Wilhelm Kohlhoff hat in besonderer Weise die Förderung der Preußischen Akademie der Künste erfahren. Man liest seinen Namen häufig in den Ausstellungskatalogen schon vor der Mitte der zwanziger Jahre, und seine Arbeiten hingen in denselben Räumen wie diejenigen der Kollwitz, Kokoschkas, Hofers, Grosz’, Dix’, Beckmanns und Tapperts. Seine Bilder zeichnen sich in dieser Epoche durch vehemente Pinselführung und einen dynamischen Schwung voller Kraft und Verve aus, doch wählte er keinesfalls den Weg der materiellen Entstofflichung. Die von ihm erfassten ,Objekte’ bleiben stets greifbar und sind in motivlicher Hinsicht ihrer Umwelt eingebunden. In Kohlhoffs Bildern schäumt es von Esprit, Erregung und Rhythmus, und je weiter die Entwicklung fortschreitet, desto lichter wird seine Palette. Kohlhoffs Kunst ist elementar, voller Dynamik und Intensität, wobei seinen Werken über das Reale hinaus stets ein Schimmer an Transzendenz anhaftet.

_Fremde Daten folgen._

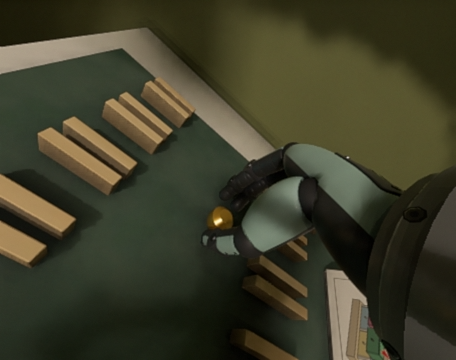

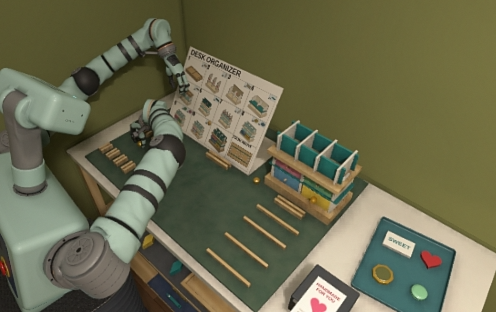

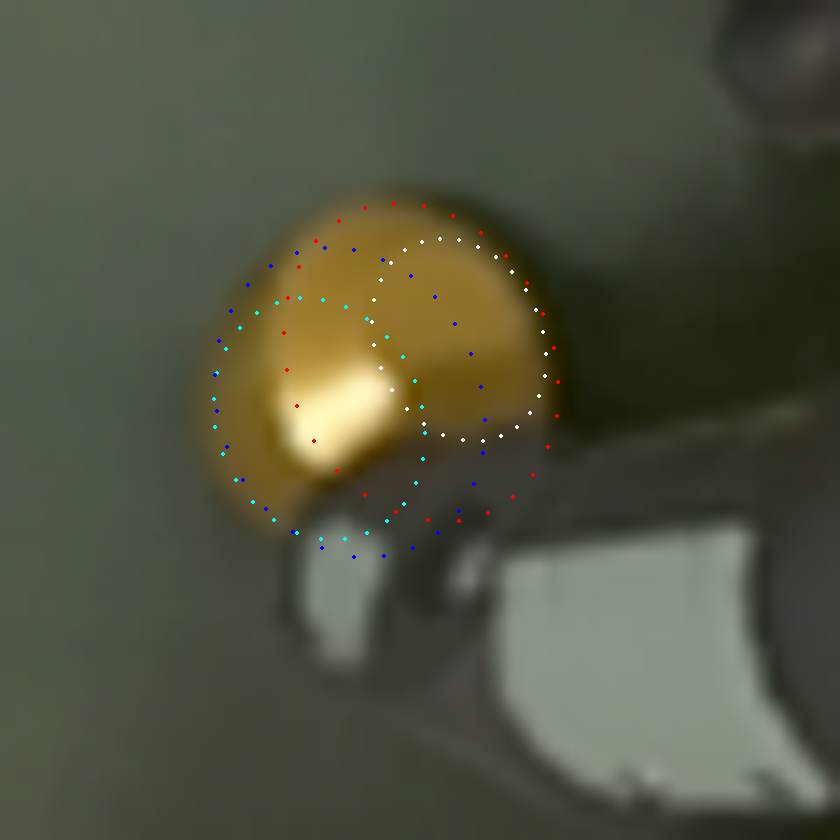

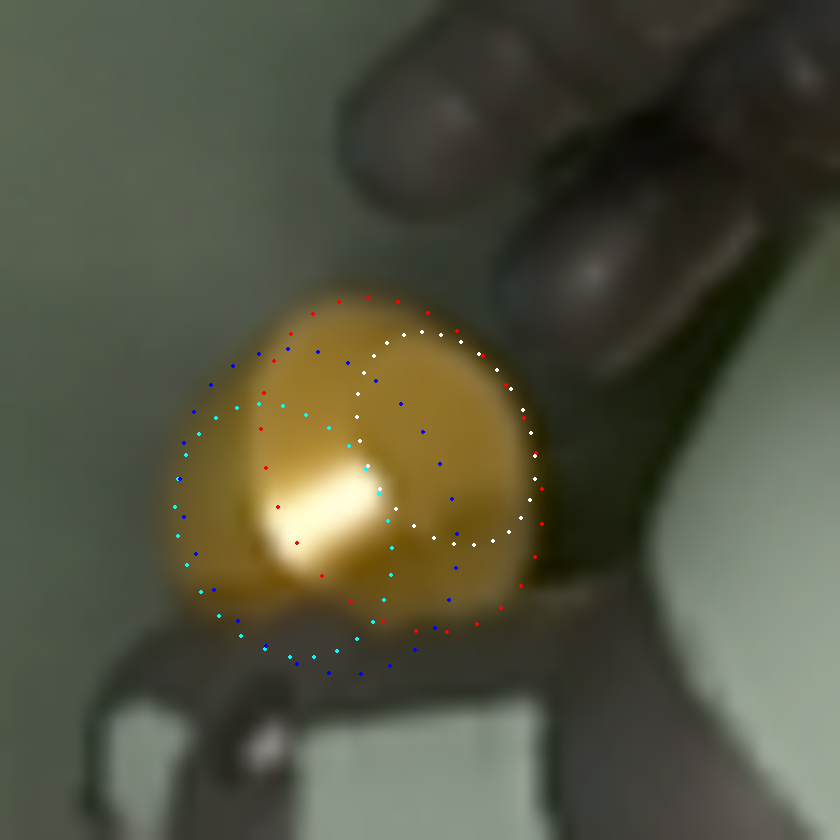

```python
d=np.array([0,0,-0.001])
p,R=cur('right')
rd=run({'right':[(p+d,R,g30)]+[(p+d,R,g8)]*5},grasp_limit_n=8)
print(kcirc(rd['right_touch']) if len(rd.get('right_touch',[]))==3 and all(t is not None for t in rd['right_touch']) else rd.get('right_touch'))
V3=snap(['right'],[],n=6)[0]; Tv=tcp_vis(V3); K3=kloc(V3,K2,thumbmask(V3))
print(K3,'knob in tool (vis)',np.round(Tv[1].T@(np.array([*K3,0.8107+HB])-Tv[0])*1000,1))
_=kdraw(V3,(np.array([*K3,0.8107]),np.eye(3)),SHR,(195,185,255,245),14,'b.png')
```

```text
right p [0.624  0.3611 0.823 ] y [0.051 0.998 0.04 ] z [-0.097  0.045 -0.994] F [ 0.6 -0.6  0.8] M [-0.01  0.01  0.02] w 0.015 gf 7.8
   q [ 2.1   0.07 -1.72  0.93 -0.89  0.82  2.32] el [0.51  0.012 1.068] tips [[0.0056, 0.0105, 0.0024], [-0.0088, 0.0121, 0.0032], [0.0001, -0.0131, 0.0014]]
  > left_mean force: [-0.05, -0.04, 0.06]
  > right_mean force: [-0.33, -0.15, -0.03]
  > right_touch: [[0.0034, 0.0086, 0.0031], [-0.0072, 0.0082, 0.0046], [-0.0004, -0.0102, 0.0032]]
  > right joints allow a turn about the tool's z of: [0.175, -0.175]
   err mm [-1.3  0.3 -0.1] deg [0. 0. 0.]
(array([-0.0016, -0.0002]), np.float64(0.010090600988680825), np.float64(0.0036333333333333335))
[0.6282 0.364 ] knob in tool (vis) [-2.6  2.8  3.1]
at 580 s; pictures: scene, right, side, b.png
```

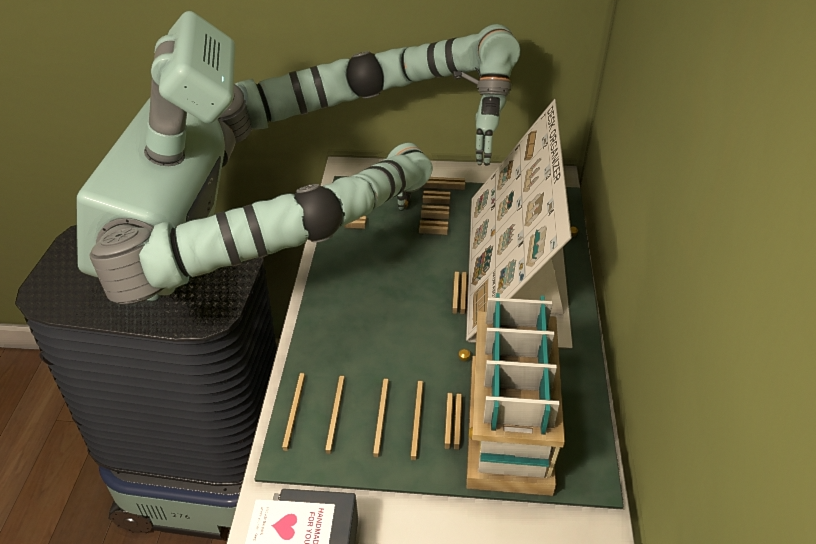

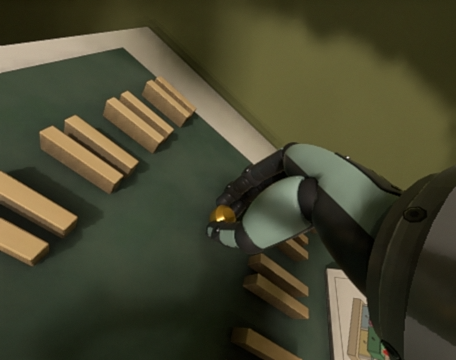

Der Beginn der NS-Kunstdiktatur brachte Wilhelm Kohlhoff wie vielen anderen Kollegen Verfemung und die Ächtung als "entarteter" Künstler. Acht seiner Arbeiten wurden aus deutschen Museen entfernt, darunter sein "Selbstbildnis" aus der Berliner Nationalgalerie, das in der Schweiz gegen Devisen versteigert wurde und nach Amerika ging. Im Gegensatz zu Bruno Krauskopf harrte er in Deutschland aus. Eine endgültige Übersiedlung in die Türkei war misslungen. Aus pekuniären Gründen musste er sich darauf verlegen, Aufträge für Wandmalereien und Fresken in Kasinos auszuführen. Auf diesem Gebiet der Wandmalerei hatte Kohlhoff viele Jahre später in seiner fränkischen Wahlheimat Gelegenheit, mit dem bekanntgewordenen Fresko "Der Amtsschimmel" (1960) im Rathaus von Hof seine Arbeit fortzusetzen. Hier lebte er seit 1949, und die Stadtverwaltung veranstaltete 1963 eine Gesamtausstellung seines Werkes, soweit es die Wirren der Kriegszeit überstanden hatte. Es folgten weitere Ausstellungen, und in der Mitte der sechziger Jahre begann der Künstler, das Fortissimo in seinen Werken mit voller Kraft anzuschlagen. Ab 1955 unternahm er jährlich zwei Studienreisen, die ihn zumeist in die Schweiz und nach Italien führten.
Am 9. Juli 1971 starb er. An seinem Grabe sprach Konrad Kaiser die menschlich würdigenden Worte:
"Wilhelm Kohlhoff hatte eine keusche Scheu vor eitler Selbstbespiegelung, eine angeborene Scham vor der Verlockung, mehr zu scheinen als zu sein. Er war ein guter Mensch, weil keine auch noch so böse Erfahrung ihn verbitterte, die Welt schwarz zu sehen."